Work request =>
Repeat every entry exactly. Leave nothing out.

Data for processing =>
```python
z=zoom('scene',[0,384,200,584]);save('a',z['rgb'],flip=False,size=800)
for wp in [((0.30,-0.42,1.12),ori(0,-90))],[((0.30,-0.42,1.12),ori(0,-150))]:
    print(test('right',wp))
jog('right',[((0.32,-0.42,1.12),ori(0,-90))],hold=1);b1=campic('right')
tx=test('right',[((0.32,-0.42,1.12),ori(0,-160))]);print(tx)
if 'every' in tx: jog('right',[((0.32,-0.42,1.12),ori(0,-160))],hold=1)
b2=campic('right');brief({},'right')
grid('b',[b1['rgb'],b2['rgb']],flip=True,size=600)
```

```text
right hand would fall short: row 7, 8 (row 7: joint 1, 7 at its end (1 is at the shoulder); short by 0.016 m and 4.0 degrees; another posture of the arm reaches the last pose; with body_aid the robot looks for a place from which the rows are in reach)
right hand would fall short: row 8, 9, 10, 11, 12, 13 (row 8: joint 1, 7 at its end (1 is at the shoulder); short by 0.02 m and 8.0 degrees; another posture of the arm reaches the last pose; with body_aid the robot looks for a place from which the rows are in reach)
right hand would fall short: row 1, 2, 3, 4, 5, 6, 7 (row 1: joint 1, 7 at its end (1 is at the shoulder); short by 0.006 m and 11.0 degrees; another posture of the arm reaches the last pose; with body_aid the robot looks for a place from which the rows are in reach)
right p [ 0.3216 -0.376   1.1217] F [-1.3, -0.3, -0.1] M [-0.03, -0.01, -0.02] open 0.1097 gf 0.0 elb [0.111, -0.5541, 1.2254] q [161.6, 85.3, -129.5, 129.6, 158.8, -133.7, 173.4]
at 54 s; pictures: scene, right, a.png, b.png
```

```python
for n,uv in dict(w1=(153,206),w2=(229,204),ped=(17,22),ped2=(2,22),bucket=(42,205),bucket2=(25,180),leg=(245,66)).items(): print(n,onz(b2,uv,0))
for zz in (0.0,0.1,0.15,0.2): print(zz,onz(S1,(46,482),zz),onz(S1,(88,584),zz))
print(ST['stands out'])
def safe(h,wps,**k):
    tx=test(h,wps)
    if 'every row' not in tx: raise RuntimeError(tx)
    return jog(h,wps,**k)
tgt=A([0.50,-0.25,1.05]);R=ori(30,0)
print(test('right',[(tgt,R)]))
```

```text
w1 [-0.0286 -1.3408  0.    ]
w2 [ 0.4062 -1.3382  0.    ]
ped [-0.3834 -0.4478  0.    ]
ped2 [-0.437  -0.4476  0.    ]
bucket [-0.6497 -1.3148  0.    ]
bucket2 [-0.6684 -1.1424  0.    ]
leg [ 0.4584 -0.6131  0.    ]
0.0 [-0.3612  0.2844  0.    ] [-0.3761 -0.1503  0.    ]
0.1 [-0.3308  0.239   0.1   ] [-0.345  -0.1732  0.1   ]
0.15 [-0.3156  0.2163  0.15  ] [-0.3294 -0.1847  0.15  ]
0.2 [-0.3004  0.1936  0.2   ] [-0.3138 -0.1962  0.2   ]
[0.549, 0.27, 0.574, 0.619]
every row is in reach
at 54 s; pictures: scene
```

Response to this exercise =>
```python
z=zoom('scene',[0,384,200,584]);save('a',z['rgb'],flip=False,size=800)
for wp in [((0.30,-0.42,1.12),ori(0,-90))],[((0.30,-0.42,1.12),ori(0,-150))]:
    print(test('right',wp))
jog('right',[((0.32,-0.42,1.12),ori(0,-90))],hold=1);b1=campic('right')
tx=test('right',[((0.32,-0.42,1.12),ori(0,-160))]);print(tx)
if 'every' in tx: jog('right',[((0.32,-0.42,1.12),ori(0,-160))],hold=1)
b2=campic('right');brief({},'right')
grid('b',[b1['rgb'],b2['rgb']],flip=True,size=600)
```

```text
right hand would fall short: row 7, 8 (row 7: joint 1, 7 at its end (1 is at the shoulder); short by 0.016 m and 4.0 degrees; another posture of the arm reaches the last pose; with body_aid the robot looks for a place from which the rows are in reach)
right hand would fall short: row 8, 9, 10, 11, 12, 13 (row 8: joint 1, 7 at its end (1 is at the shoulder); short by 0.02 m and 8.0 degrees; another posture of the arm reaches the last pose; with body_aid the robot looks for a place from which the rows are in reach)
right hand would fall short: row 1, 2, 3, 4, 5, 6, 7 (row 1: joint 1, 7 at its end (1 is at the shoulder); short by 0.006 m and 11.0 degrees; another posture of the arm reaches the last pose; with body_aid the robot looks for a place from which the rows are in reach)
right p [ 0.3216 -0.376   1.1217] F [-1.3, -0.3, -0.1] M [-0.03, -0.01, -0.02] open 0.1097 gf 0.0 elb [0.111, -0.5541, 1.2254] q [161.6, 85.3, -129.5, 129.6, 158.8, -133.7, 173.4]
at 54 s; pictures: scene, right, a.png, b.png
```

```python
for n,uv in dict(w1=(153,206),w2=(229,204),ped=(17,22),ped2=(2,22),bucket=(42,205),bucket2=(25,180),leg=(245,66)).items(): print(n,onz(b2,uv,0))
for zz in (0.0,0.1,0.15,0.2): print(zz,onz(S1,(46,482),zz),onz(S1,(88,584),zz))
print(ST['stands out'])
def safe(h,wps,**k):
    tx=test(h,wps)
    if 'every row' not in tx: raise RuntimeError(tx)
    return jog(h,wps,**k)
tgt=A([0.50,-0.25,1.05]);R=ori(30,0)
print(test('right',[(tgt,R)]))
```

```text
w1 [-0.0286 -1.3408  0.    ]
w2 [ 0.4062 -1.3382  0.    ]
ped [-0.3834 -0.4478  0.    ]
ped2 [-0.437  -0.4476  0.    ]
bucket [-0.6497 -1.3148  0.    ]
bucket2 [-0.6684 -1.1424  0.    ]
leg [ 0.4584 -0.6131  0.    ]
0.0 [-0.3612  0.2844  0.    ] [-0.3761 -0.1503  0.    ]
0.1 [-0.3308  0.239   0.1   ] [-0.345  -0.1732  0.1   ]
0.15 [-0.3156  0.2163  0.15  ] [-0.3294 -0.1847  0.15  ]
0.2 [-0.3004  0.1936  0.2   ] [-0.3138 -0.1962  0.2   ]
[0.549, 0.27, 0.574, 0.619]
every row is in reach
at 54 s; pictures: scene
```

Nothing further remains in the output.